This year's conference, the largest nonprofit housing conference in North America, was held from November 15 to November 18. ONPHA, an umbrella organization representing almost all of Ontario's nonprofit housing sector, uses its annual awards to showcase member organizations doing especially interesting and innovative work.
"The awards were developed really to serve two functions," says John Wilson, manager of communications and marketing with ONPHA. "First, to reward groups that are trying new things that really push the envelope in the way that we do our job. But also, at the same time, to inspire the rest of the people in the room to maybe try something new or to do something differently."
Since 2004, the Ja'Fari Housing Association has worked tirelessly to build partnerships with community members and community organizations, a strategy, says Wilson, which the awards committee wanted to celebrate.
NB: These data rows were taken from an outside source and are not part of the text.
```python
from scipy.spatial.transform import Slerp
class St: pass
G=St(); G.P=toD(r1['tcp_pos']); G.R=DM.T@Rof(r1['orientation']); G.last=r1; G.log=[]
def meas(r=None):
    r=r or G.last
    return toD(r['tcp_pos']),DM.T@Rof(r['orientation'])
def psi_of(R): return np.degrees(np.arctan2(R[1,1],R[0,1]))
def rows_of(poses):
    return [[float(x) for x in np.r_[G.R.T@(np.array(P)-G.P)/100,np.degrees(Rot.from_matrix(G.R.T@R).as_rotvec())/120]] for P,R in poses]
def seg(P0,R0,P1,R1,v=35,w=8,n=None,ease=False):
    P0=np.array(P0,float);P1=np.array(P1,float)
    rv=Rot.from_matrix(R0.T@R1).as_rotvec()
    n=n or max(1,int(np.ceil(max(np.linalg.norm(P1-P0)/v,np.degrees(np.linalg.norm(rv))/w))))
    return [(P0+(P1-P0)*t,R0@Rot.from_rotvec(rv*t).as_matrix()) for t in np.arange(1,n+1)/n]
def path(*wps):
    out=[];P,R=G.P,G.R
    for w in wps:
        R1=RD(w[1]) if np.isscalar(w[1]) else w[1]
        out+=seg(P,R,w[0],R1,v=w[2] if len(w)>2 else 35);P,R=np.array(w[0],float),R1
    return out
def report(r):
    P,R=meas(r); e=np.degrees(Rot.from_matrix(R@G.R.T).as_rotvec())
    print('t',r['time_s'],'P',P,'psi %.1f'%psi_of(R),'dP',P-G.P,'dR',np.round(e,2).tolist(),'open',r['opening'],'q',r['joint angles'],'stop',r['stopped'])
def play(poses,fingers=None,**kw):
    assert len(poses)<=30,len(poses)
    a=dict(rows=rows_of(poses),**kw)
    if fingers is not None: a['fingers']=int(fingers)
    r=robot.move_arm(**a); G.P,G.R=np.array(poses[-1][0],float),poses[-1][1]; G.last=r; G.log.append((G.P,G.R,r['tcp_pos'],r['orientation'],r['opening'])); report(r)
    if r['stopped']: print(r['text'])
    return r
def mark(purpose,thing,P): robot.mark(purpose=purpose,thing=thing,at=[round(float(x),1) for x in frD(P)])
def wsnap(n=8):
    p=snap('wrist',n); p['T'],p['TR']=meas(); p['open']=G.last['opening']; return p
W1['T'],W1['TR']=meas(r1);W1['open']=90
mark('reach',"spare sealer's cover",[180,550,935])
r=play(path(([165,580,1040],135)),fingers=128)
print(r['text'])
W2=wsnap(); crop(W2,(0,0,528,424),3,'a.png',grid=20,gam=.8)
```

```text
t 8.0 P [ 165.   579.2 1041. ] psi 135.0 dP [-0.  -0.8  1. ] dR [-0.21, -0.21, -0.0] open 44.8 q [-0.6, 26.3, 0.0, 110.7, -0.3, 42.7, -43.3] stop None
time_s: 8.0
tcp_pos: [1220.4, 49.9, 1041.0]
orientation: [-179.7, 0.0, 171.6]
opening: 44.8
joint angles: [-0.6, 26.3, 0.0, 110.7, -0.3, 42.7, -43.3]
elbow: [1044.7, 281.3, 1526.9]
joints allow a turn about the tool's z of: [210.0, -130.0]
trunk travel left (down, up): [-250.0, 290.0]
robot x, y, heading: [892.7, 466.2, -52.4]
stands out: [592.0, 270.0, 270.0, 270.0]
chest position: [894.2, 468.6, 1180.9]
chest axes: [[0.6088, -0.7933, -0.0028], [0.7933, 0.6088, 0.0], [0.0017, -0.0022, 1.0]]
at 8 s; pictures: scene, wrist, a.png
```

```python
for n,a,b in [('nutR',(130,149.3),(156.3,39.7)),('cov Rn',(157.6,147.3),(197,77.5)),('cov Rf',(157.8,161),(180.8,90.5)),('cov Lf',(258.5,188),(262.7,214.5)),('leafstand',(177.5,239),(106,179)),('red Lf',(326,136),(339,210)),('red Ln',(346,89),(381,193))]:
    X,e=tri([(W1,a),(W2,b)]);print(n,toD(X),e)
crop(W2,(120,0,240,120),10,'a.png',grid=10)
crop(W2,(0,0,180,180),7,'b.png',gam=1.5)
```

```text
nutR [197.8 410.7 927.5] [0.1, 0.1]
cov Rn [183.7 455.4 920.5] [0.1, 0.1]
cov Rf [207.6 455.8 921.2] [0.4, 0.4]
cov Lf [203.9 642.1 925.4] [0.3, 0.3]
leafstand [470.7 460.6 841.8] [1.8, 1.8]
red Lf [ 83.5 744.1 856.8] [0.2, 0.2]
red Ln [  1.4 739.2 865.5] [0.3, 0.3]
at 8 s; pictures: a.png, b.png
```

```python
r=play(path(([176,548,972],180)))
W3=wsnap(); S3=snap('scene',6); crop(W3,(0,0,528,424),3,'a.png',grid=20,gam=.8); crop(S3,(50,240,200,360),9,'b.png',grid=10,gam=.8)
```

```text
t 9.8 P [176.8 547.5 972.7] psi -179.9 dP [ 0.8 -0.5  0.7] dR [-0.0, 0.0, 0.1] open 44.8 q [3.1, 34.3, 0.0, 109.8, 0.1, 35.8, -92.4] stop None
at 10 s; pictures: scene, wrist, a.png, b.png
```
"What stood out for the group in this case is really two things. One, how attentive Ja'Fari is to their tenants and their needs, and also how it works to secure the partners it needs to meet those needs."
About five years ago Ja'Fari's board recognized that their already marginalized tenants were having difficulty accessing culturally sensitive social services as well as services in languages they could understand. Ja'Fari board members and staff reached out to the wider community in order to provide much needed services for their tenants, including language interpretation, legal advice and employment counselling.
One of Ja'Fari's biggest partners, York Region's
Sandgate Women's Shelter, was offered onsite space to provide support services for Ja'Fari tenants. Ja'Fari has also recently partnered with York Region Police in order build trust between its community and the police force. And Ja'Fari's affiliated youth-focused charity, the Crescent Village Fund, has built basketball courts and shared work and activity spaces for younge people in the community.
To top it off, Ja'Fari has also partnered with a local yoga instructor to provide subsidized yoga for its tenants three times a week.
It's these kinds of partnerships, Wilson hopes, that will inspire other nonprofit housing boards.
"A lot of our members work with very difficult communities. But also, at the same time, many of our members are funded as landlords, not as community developers and not as social workers. Making a healthy community when you don't have the internal capacity can be difficult. So what we liked about Ja'Fari’s approach is they brought the community into their building. By housing those services it also brought the wider community in and also situated Ja'Fari in the context of the wider community."
As it does with all its award winners, ONPHA produced a video documenting Ja'Fari's many successes and challenges (check it out
here) and shared the Ja'Fari story with audiences over the course of the four-day conference.